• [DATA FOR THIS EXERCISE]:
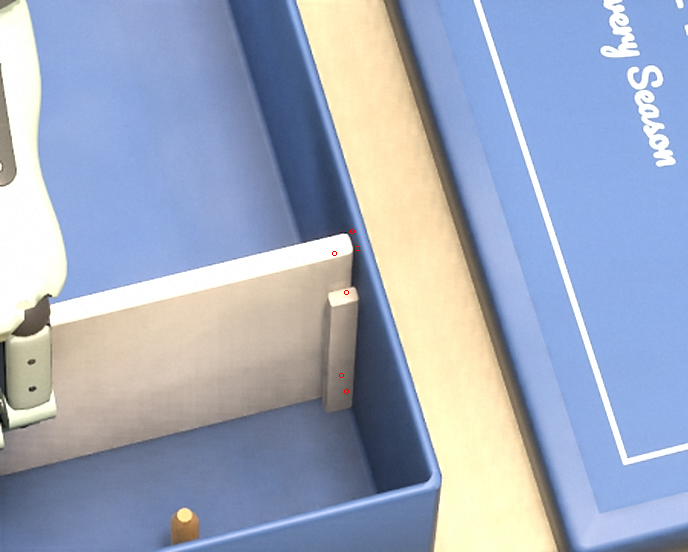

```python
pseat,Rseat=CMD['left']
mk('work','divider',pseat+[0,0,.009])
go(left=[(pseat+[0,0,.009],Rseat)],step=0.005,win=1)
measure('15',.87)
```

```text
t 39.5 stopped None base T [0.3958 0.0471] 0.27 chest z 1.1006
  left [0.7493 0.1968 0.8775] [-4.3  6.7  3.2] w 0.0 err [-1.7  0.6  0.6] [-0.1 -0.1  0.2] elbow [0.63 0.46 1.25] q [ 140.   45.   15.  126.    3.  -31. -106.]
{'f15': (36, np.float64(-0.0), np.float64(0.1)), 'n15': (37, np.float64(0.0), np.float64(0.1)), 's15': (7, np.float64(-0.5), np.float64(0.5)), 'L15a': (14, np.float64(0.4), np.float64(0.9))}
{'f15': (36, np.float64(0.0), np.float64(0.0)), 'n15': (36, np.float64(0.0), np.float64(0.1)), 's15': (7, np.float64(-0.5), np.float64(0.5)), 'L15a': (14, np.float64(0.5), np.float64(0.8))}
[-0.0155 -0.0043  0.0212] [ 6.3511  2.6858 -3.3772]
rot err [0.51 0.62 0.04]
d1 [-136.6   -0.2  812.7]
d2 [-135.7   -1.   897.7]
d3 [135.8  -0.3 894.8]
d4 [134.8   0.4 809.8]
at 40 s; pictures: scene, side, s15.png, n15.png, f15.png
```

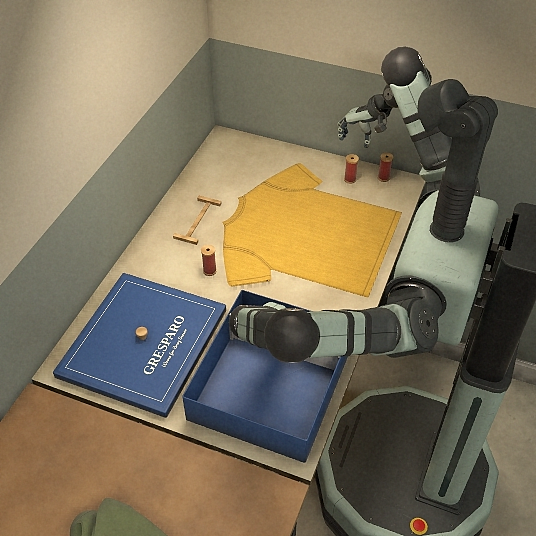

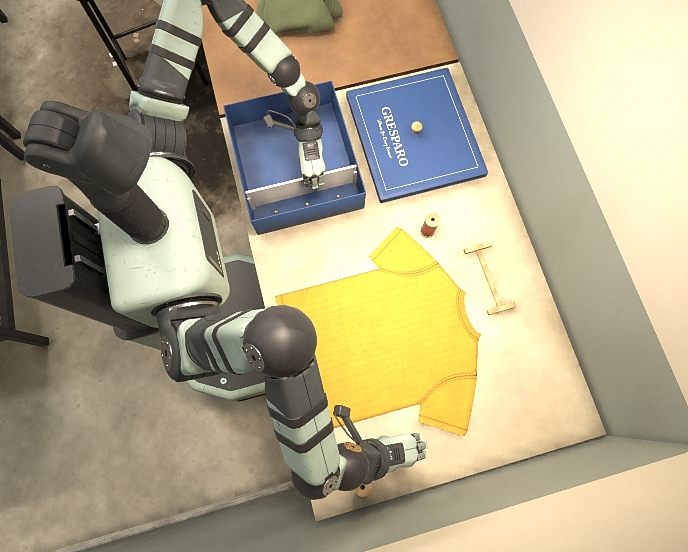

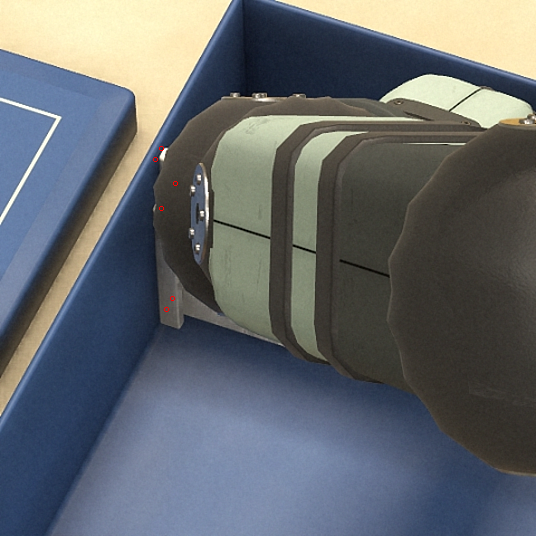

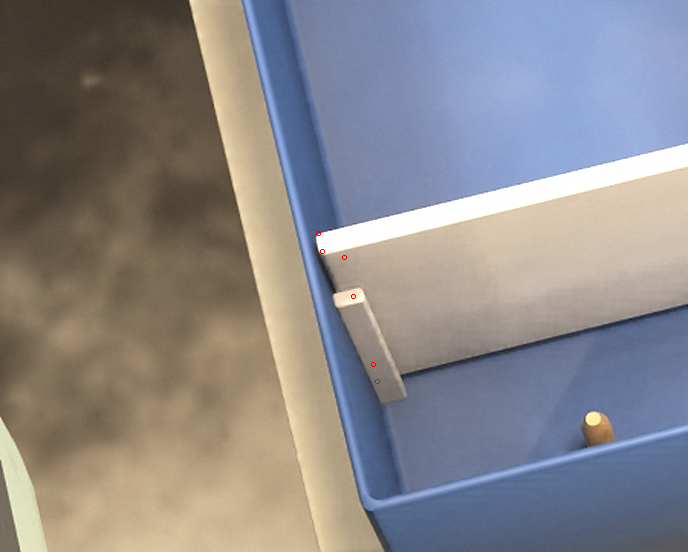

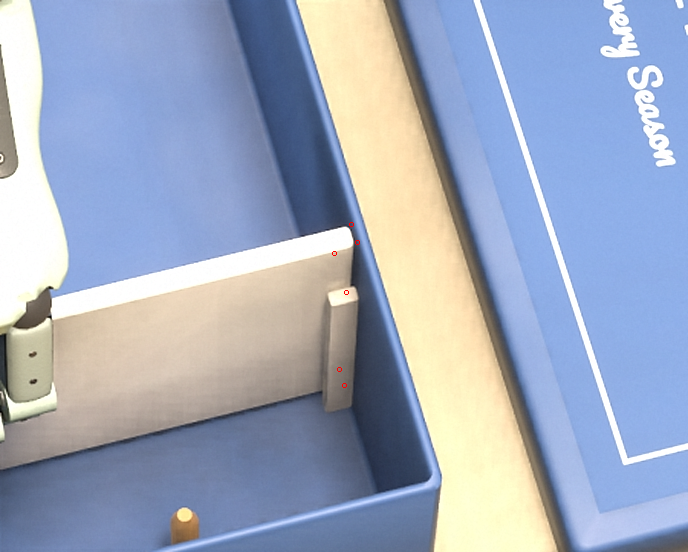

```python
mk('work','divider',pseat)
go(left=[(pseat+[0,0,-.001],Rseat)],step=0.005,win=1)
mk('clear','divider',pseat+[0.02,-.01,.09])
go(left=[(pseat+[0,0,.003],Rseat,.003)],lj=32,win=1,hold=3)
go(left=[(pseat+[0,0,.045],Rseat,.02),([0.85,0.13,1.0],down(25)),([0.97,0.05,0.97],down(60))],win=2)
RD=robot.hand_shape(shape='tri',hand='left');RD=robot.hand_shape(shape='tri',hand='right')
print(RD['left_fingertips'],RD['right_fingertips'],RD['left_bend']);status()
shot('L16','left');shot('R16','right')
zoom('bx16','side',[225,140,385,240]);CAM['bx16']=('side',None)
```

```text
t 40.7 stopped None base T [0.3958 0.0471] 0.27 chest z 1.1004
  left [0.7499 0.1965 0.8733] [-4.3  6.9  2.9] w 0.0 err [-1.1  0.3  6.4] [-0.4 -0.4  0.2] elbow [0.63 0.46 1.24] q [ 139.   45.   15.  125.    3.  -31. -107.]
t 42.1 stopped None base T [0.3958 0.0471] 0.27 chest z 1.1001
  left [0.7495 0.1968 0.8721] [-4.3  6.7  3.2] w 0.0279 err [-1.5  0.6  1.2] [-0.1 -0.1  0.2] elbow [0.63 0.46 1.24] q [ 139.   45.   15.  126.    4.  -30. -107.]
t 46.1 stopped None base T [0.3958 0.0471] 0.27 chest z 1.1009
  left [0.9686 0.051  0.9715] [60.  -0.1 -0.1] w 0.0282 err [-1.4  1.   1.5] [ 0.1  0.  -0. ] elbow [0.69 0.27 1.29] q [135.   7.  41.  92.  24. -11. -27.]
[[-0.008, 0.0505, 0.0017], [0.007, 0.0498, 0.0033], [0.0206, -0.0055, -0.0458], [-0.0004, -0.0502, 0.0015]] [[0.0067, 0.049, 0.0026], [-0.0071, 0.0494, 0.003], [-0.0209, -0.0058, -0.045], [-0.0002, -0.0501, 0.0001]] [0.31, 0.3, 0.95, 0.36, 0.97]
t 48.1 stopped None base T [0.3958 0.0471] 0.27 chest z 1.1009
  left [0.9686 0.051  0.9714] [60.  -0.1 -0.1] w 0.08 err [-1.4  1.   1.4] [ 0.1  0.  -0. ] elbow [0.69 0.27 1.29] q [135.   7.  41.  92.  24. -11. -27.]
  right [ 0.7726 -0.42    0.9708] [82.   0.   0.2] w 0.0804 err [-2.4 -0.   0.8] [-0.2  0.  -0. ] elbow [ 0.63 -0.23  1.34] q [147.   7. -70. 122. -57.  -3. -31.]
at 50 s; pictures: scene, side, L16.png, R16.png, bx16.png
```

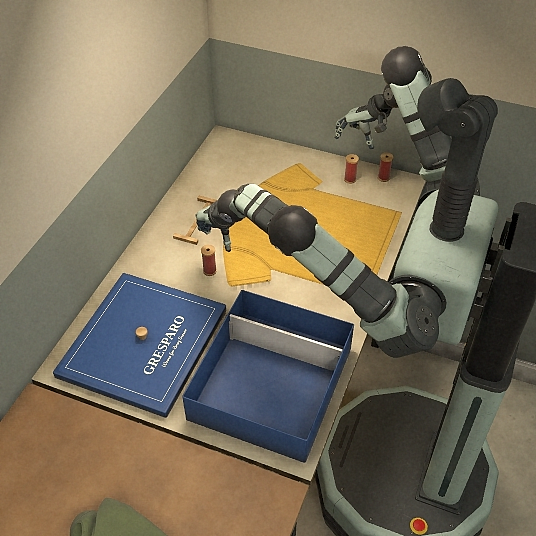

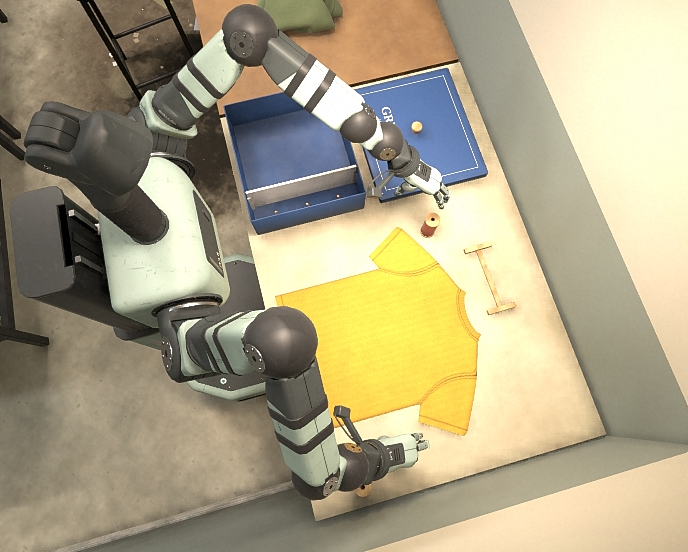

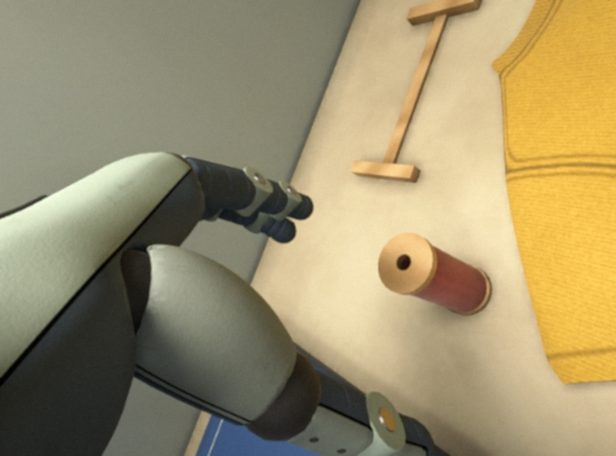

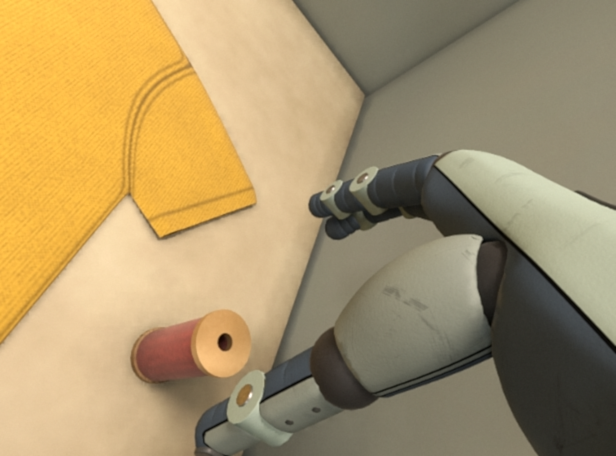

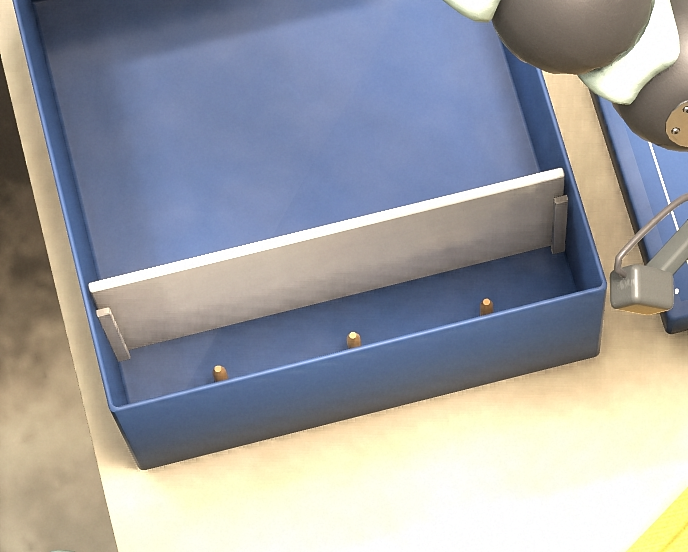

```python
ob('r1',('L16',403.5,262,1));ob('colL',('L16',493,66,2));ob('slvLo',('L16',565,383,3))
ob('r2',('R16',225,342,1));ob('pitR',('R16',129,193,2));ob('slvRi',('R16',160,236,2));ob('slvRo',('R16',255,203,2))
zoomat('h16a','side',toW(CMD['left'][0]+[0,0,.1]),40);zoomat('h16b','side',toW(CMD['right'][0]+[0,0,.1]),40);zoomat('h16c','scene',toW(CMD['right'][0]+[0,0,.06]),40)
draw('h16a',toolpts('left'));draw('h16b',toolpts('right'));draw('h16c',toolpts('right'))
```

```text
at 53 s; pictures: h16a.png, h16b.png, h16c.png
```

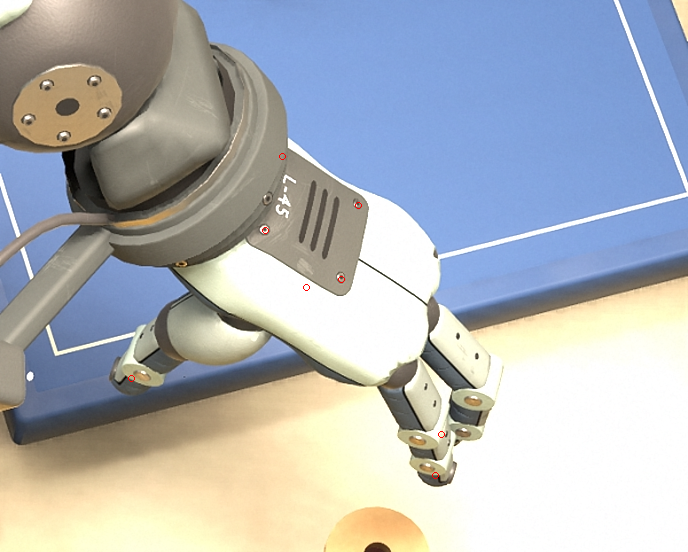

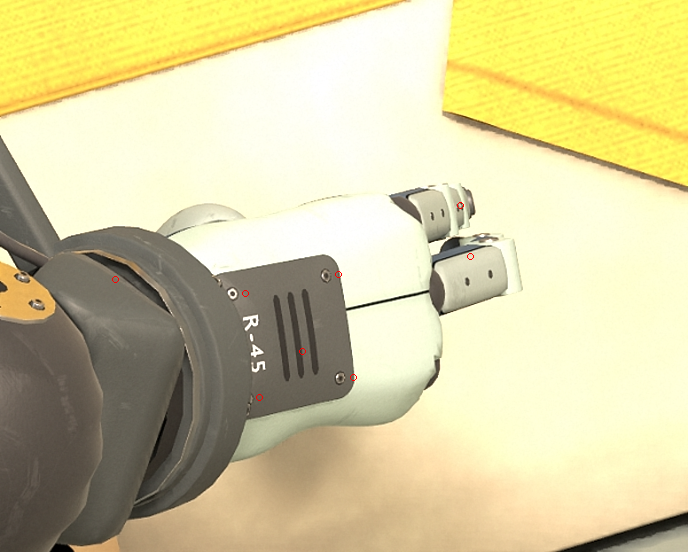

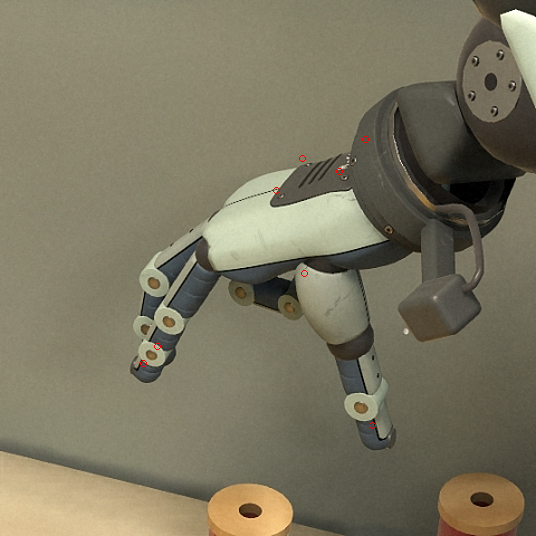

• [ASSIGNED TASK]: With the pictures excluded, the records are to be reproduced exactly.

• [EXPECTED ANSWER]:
```python
pseat,Rseat=CMD['left']
mk('work','divider',pseat+[0,0,.009])
go(left=[(pseat+[0,0,.009],Rseat)],step=0.005,win=1)
measure('15',.87)
```

```text
t 39.5 stopped None base T [0.3958 0.0471] 0.27 chest z 1.1006
  left [0.7493 0.1968 0.8775] [-4.3  6.7  3.2] w 0.0 err [-1.7  0.6  0.6] [-0.1 -0.1  0.2] elbow [0.63 0.46 1.25] q [ 140.   45.   15.  126.    3.  -31. -106.]
{'f15': (36, np.float64(-0.0), np.float64(0.1)), 'n15': (37, np.float64(0.0), np.float64(0.1)), 's15': (7, np.float64(-0.5), np.float64(0.5)), 'L15a': (14, np.float64(0.4), np.float64(0.9))}
{'f15': (36, np.float64(0.0), np.float64(0.0)), 'n15': (36, np.float64(0.0), np.float64(0.1)), 's15': (7, np.float64(-0.5), np.float64(0.5)), 'L15a': (14, np.float64(0.5), np.float64(0.8))}
[-0.0155 -0.0043  0.0212] [ 6.3511  2.6858 -3.3772]
rot err [0.51 0.62 0.04]
d1 [-136.6   -0.2  812.7]
d2 [-135.7   -1.   897.7]
d3 [135.8  -0.3 894.8]
d4 [134.8   0.4 809.8]
at 40 s; pictures: scene, side, s15.png, n15.png, f15.png
```






```python
mk('work','divider',pseat)
go(left=[(pseat+[0,0,-.001],Rseat)],step=0.005,win=1)
mk('clear','divider',pseat+[0.02,-.01,.09])
go(left=[(pseat+[0,0,.003],Rseat,.003)],lj=32,win=1,hold=3)
go(left=[(pseat+[0,0,.045],Rseat,.02),([0.85,0.13,1.0],down(25)),([0.97,0.05,0.97],down(60))],win=2)
RD=robot.hand_shape(shape='tri',hand='left');RD=robot.hand_shape(shape='tri',hand='right')
print(RD['left_fingertips'],RD['right_fingertips'],RD['left_bend']);status()
shot('L16','left');shot('R16','right')
zoom('bx16','side',[225,140,385,240]);CAM['bx16']=('side',None)
```

```text
t 40.7 stopped None base T [0.3958 0.0471] 0.27 chest z 1.1004
  left [0.7499 0.1965 0.8733] [-4.3  6.9  2.9] w 0.0 err [-1.1  0.3  6.4] [-0.4 -0.4  0.2] elbow [0.63 0.46 1.24] q [ 139.   45.   15.  125.    3.  -31. -107.]
t 42.1 stopped None base T [0.3958 0.0471] 0.27 chest z 1.1001
  left [0.7495 0.1968 0.8721] [-4.3  6.7  3.2] w 0.0279 err [-1.5  0.6  1.2] [-0.1 -0.1  0.2] elbow [0.63 0.46 1.24] q [ 139.   45.   15.  126.    4.  -30. -107.]
t 46.1 stopped None base T [0.3958 0.0471] 0.27 chest z 1.1009
  left [0.9686 0.051  0.9715] [60.  -0.1 -0.1] w 0.0282 err [-1.4  1.   1.5] [ 0.1  0.  -0. ] elbow [0.69 0.27 1.29] q [135.   7.  41.  92.  24. -11. -27.]
[[-0.008, 0.0505, 0.0017], [0.007, 0.0498, 0.0033], [0.0206, -0.0055, -0.0458], [-0.0004, -0.0502, 0.0015]] [[0.0067, 0.049, 0.0026], [-0.0071, 0.0494, 0.003], [-0.0209, -0.0058, -0.045], [-0.0002, -0.0501, 0.0001]] [0.31, 0.3, 0.95, 0.36, 0.97]
t 48.1 stopped None base T [0.3958 0.0471] 0.27 chest z 1.1009
  left [0.9686 0.051  0.9714] [60.  -0.1 -0.1] w 0.08 err [-1.4  1.   1.4] [ 0.1  0.  -0. ] elbow [0.69 0.27 1.29] q [135.   7.  41.  92.  24. -11. -27.]
  right [ 0.7726 -0.42    0.9708] [82.   0.   0.2] w 0.0804 err [-2.4 -0.   0.8] [-0.2  0.  -0. ] elbow [ 0.63 -0.23  1.34] q [147.   7. -70. 122. -57.  -3. -31.]
at 50 s; pictures: scene, side, L16.png, R16.png, bx16.png
```






```python
ob('r1',('L16',403.5,262,1));ob('colL',('L16',493,66,2));ob('slvLo',('L16',565,383,3))
ob('r2',('R16',225,342,1));ob('pitR',('R16',129,193,2));ob('slvRi',('R16',160,236,2));ob('slvRo',('R16',255,203,2))
zoomat('h16a','side',toW(CMD['left'][0]+[0,0,.1]),40);zoomat('h16b','side',toW(CMD['right'][0]+[0,0,.1]),40);zoomat('h16c','scene',toW(CMD['right'][0]+[0,0,.06]),40)
draw('h16a',toolpts('left'));draw('h16b',toolpts('right'));draw('h16c',toolpts('right'))
```

```text
at 53 s; pictures: h16a.png, h16b.png, h16c.png
```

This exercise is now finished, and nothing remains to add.